India has had close cultural, civilisational and religious links with Nepal since the dawn of history. We have an open border with no passport or visa regime with Nepal; the Nepalese in India enjoy the same facilities as Indian citizens; and a Nepalese citizen joining the Indian Army can become India’s Army Chief. Over 50 lakh Nepalese find employment in India. This includes one lakh in the Army and paramilitary. Forty-five per cent of the Nepalese population is of Indian origin closely interlinked by linguistic and matrimonial ties with Indians across the border. Among the remaining 55 per cent of the population on the mountains, there are over 10 million India-employed and pensioners plus their families.
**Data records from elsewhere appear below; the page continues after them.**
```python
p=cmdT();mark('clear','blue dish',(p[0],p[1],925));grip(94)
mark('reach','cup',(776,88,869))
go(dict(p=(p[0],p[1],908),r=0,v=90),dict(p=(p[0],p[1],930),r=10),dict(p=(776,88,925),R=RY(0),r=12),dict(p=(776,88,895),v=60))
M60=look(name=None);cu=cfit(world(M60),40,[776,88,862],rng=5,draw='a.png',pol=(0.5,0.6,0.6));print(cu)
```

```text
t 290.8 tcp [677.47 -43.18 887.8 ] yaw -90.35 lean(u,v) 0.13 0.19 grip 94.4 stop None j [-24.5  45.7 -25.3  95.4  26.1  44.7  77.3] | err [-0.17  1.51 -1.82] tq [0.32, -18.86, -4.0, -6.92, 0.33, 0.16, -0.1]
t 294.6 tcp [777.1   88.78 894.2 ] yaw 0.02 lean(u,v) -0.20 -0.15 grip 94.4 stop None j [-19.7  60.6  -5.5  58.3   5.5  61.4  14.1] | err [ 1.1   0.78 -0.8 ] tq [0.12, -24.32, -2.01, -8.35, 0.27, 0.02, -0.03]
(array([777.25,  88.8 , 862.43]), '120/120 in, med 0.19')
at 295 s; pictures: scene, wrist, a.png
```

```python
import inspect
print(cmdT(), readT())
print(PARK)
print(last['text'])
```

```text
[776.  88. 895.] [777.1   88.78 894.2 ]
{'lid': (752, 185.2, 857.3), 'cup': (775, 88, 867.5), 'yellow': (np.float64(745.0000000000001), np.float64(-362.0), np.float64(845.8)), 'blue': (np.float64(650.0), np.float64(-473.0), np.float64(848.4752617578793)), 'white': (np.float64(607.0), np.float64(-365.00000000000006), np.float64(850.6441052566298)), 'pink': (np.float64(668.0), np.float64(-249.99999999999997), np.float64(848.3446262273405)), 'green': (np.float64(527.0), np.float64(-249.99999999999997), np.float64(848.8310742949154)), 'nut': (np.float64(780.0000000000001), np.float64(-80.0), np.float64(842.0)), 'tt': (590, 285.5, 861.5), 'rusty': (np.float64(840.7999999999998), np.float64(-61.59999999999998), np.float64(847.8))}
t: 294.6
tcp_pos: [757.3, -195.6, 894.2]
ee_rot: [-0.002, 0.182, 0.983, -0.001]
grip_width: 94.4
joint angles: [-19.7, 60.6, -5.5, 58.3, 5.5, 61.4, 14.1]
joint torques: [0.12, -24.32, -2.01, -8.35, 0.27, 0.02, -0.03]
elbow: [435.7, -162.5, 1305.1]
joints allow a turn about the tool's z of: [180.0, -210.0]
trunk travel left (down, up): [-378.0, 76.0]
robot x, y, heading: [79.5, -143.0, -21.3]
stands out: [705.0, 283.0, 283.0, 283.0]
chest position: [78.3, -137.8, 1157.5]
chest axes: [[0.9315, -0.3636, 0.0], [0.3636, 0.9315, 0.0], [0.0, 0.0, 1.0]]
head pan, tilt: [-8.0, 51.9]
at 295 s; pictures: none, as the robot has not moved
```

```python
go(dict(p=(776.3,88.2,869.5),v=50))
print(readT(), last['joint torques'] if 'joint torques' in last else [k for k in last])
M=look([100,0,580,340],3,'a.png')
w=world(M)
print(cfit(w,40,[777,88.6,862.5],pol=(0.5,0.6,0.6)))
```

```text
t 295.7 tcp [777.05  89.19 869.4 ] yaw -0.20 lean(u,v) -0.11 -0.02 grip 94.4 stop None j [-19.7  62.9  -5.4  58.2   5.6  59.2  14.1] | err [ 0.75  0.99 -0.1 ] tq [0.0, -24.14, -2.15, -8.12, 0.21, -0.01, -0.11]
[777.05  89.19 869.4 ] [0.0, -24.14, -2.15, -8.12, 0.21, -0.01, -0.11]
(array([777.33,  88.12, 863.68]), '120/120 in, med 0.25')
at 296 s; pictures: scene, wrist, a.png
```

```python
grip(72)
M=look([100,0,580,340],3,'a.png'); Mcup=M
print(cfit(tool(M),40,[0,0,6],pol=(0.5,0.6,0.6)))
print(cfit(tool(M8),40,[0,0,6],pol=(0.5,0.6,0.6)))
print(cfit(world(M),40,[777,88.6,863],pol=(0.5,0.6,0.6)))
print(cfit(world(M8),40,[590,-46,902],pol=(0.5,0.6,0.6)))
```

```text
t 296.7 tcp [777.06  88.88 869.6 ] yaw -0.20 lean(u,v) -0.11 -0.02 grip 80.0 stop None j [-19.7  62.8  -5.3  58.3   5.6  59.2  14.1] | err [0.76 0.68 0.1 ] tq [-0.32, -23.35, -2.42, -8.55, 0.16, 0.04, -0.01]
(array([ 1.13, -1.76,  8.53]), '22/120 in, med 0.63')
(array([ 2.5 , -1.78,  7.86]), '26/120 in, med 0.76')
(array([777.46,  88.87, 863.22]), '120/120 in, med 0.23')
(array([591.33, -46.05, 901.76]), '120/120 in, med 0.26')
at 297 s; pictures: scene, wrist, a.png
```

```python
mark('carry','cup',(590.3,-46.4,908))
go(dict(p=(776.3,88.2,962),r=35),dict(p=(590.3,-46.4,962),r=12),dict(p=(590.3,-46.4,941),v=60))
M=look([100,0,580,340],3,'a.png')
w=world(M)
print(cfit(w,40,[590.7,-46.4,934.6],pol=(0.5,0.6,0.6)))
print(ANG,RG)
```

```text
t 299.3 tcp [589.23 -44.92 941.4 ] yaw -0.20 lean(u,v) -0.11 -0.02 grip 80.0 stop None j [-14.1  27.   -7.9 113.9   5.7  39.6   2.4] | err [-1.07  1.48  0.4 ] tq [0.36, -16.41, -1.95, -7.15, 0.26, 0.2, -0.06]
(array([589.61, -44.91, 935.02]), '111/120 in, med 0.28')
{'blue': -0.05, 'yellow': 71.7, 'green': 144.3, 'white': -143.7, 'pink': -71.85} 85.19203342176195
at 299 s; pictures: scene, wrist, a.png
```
Being a landlocked country, Nepal’s economy is heavily dependent on India. For every Nepalese crossing into China, over 1,000 come across to India. No two countries in the world have such an intimate relationship. The UPA-1 government outsourced India’s Nepal policy to its CPI(M) partner. With Communists in power in Kathmandu, China has acquired an edge over India in Nepal.
Since the Seventies, China has been building up its military strength and infrastructure in Tibet. We had lapsed into our pre-1962 strategic myopia and were surrendering thousands of crores of rupees in the defence budget every year. China’s string of pearls strategy and increasing belligerence since 2007 has woken us up. Mountain divisions are being raised and modern military hardware is being acquired. Military infrastructure is also being improved in the Himalayas. All this is time-consuming but we must work on them on a war footing. We do not need to have an arms race with China. The mountains provide an inbuilt advantage to the defender. This must be exploited. We should have sufficient strength to deter any Chinese military adventure. At the same time, we must maintain superiority over Pakistan in both conventional and nuclear warfare, concurrently countering a combined threat from both China and Pakistan. We may have strategic consensus with the US, but we cannot rely on its support to pull our chestnuts out of the fire. The US, keeping its own national interest in mind, is likely to continue to provide assistance to Pakistan which the latter will use against India. We must be self-reliant and build the required military strength to meet the combined threat from Pakistan and China. At the same time, we must break China’s string of pearls strategy by reaching out both to our close and distant neighbours.

The author, a retired lieutenant-general, was Vice-Chief of Army Staff and has served as governor of Assam and Jammu and Kashmir.